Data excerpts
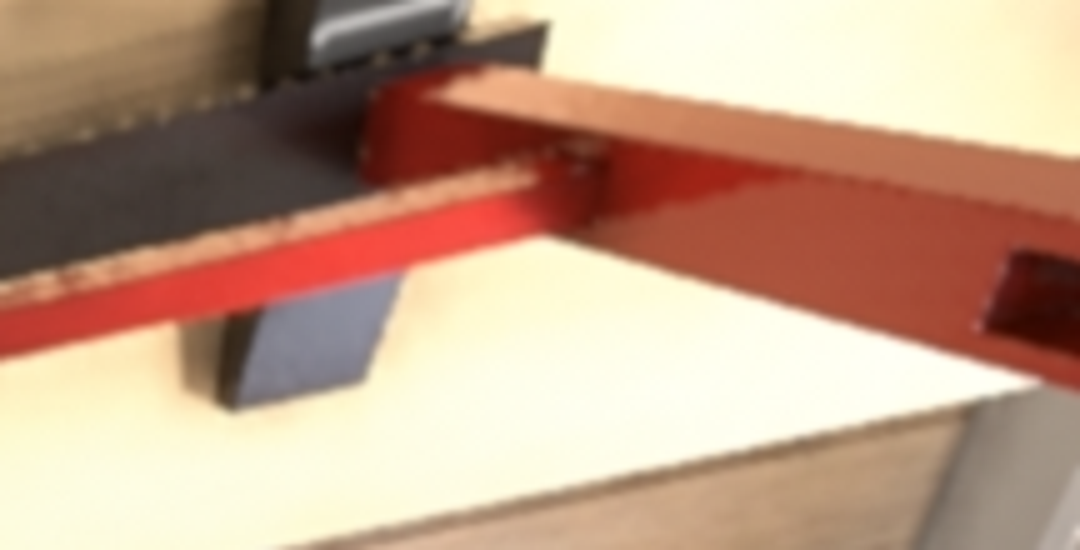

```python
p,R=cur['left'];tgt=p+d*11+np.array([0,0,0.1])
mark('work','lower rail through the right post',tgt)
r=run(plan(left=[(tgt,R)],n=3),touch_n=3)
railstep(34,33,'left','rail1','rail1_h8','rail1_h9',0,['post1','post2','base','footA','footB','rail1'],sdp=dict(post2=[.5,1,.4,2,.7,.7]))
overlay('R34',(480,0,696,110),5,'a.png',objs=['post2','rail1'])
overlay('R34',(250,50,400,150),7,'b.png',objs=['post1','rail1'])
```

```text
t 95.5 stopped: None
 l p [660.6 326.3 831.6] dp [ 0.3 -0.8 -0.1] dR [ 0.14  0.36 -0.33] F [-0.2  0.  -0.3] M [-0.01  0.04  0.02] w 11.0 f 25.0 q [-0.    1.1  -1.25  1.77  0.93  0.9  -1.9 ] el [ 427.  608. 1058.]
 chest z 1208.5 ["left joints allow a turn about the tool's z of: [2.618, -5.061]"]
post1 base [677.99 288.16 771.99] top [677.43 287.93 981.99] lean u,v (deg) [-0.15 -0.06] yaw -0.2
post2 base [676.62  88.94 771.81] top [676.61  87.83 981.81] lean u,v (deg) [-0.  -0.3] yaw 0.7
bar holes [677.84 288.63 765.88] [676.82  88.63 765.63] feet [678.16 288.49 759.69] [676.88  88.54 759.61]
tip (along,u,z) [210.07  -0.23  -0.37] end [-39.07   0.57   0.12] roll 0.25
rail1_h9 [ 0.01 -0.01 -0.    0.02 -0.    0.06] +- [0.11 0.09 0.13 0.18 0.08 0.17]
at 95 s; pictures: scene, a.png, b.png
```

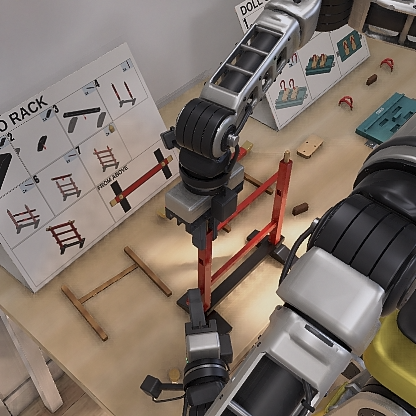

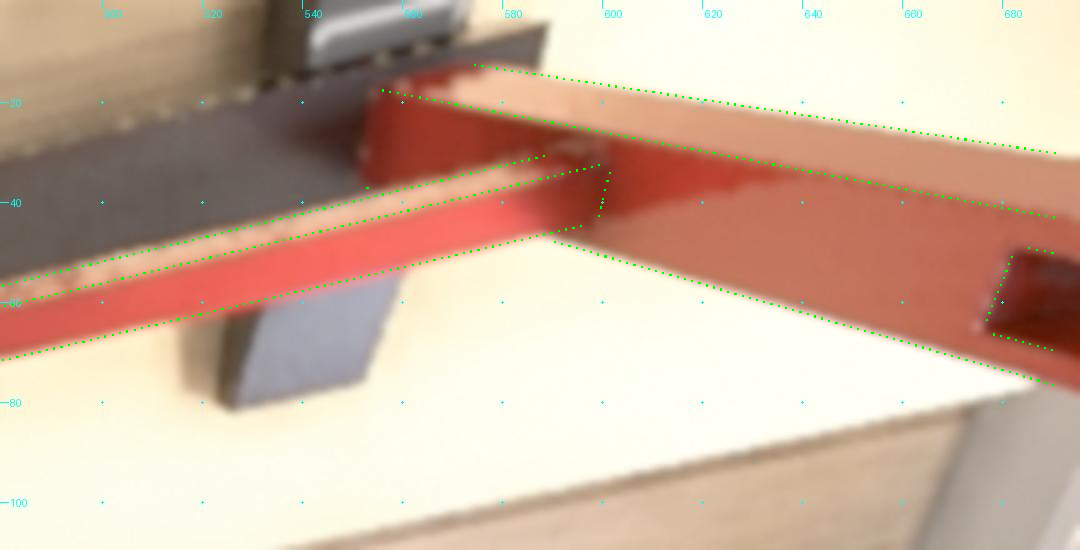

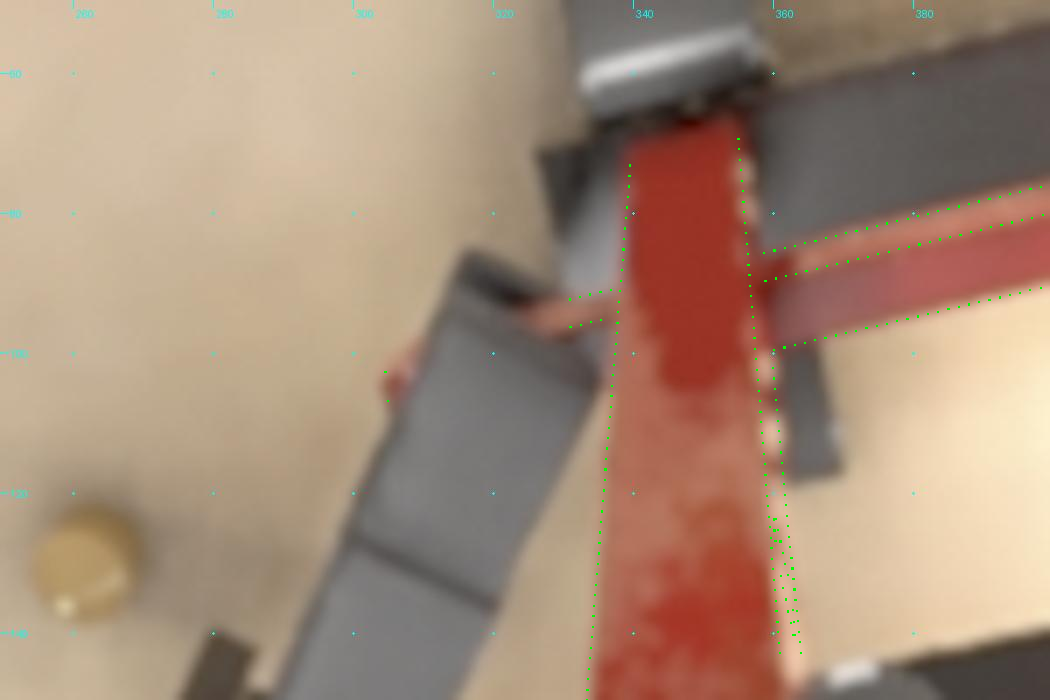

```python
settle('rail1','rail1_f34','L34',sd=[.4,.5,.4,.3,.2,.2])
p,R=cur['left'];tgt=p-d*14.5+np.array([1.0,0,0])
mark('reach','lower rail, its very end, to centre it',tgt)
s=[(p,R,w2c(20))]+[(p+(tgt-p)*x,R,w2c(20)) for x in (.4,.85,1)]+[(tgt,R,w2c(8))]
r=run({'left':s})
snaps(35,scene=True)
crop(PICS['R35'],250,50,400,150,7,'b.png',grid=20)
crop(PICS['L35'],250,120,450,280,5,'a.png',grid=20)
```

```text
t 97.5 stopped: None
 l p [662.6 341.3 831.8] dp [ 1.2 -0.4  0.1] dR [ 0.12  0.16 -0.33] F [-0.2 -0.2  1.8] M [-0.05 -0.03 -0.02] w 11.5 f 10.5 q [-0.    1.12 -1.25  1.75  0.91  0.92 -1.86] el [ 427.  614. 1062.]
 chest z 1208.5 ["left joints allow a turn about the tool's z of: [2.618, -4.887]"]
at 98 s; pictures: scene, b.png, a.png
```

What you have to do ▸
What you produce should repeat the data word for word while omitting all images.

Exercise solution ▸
```python
p,R=cur['left'];tgt=p+d*11+np.array([0,0,0.1])
mark('work','lower rail through the right post',tgt)
r=run(plan(left=[(tgt,R)],n=3),touch_n=3)
railstep(34,33,'left','rail1','rail1_h8','rail1_h9',0,['post1','post2','base','footA','footB','rail1'],sdp=dict(post2=[.5,1,.4,2,.7,.7]))
overlay('R34',(480,0,696,110),5,'a.png',objs=['post2','rail1'])
overlay('R34',(250,50,400,150),7,'b.png',objs=['post1','rail1'])
```

```text
t 95.5 stopped: None
 l p [660.6 326.3 831.6] dp [ 0.3 -0.8 -0.1] dR [ 0.14  0.36 -0.33] F [-0.2  0.  -0.3] M [-0.01  0.04  0.02] w 11.0 f 25.0 q [-0.    1.1  -1.25  1.77  0.93  0.9  -1.9 ] el [ 427.  608. 1058.]
 chest z 1208.5 ["left joints allow a turn about the tool's z of: [2.618, -5.061]"]
post1 base [677.99 288.16 771.99] top [677.43 287.93 981.99] lean u,v (deg) [-0.15 -0.06] yaw -0.2
post2 base [676.62  88.94 771.81] top [676.61  87.83 981.81] lean u,v (deg) [-0.  -0.3] yaw 0.7
bar holes [677.84 288.63 765.88] [676.82  88.63 765.63] feet [678.16 288.49 759.69] [676.88  88.54 759.61]
tip (along,u,z) [210.07  -0.23  -0.37] end [-39.07   0.57   0.12] roll 0.25
rail1_h9 [ 0.01 -0.01 -0.    0.02 -0.    0.06] +- [0.11 0.09 0.13 0.18 0.08 0.17]
at 95 s; pictures: scene, a.png, b.png
```




```python
settle('rail1','rail1_f34','L34',sd=[.4,.5,.4,.3,.2,.2])
p,R=cur['left'];tgt=p-d*14.5+np.array([1.0,0,0])
mark('reach','lower rail, its very end, to centre it',tgt)
s=[(p,R,w2c(20))]+[(p+(tgt-p)*x,R,w2c(20)) for x in (.4,.85,1)]+[(tgt,R,w2c(8))]
r=run({'left':s})
snaps(35,scene=True)
crop(PICS['R35'],250,50,400,150,7,'b.png',grid=20)
crop(PICS['L35'],250,120,450,280,5,'a.png',grid=20)
```

```text
t 97.5 stopped: None
 l p [662.6 341.3 831.8] dp [ 1.2 -0.4  0.1] dR [ 0.12  0.16 -0.33] F [-0.2 -0.2  1.8] M [-0.05 -0.03 -0.02] w 11.5 f 10.5 q [-0.    1.12 -1.25  1.75  0.91  0.92 -1.86] el [ 427.  614. 1062.]
 chest z 1208.5 ["left joints allow a turn about the tool's z of: [2.618, -4.887]"]
at 98 s; pictures: scene, b.png, a.png
```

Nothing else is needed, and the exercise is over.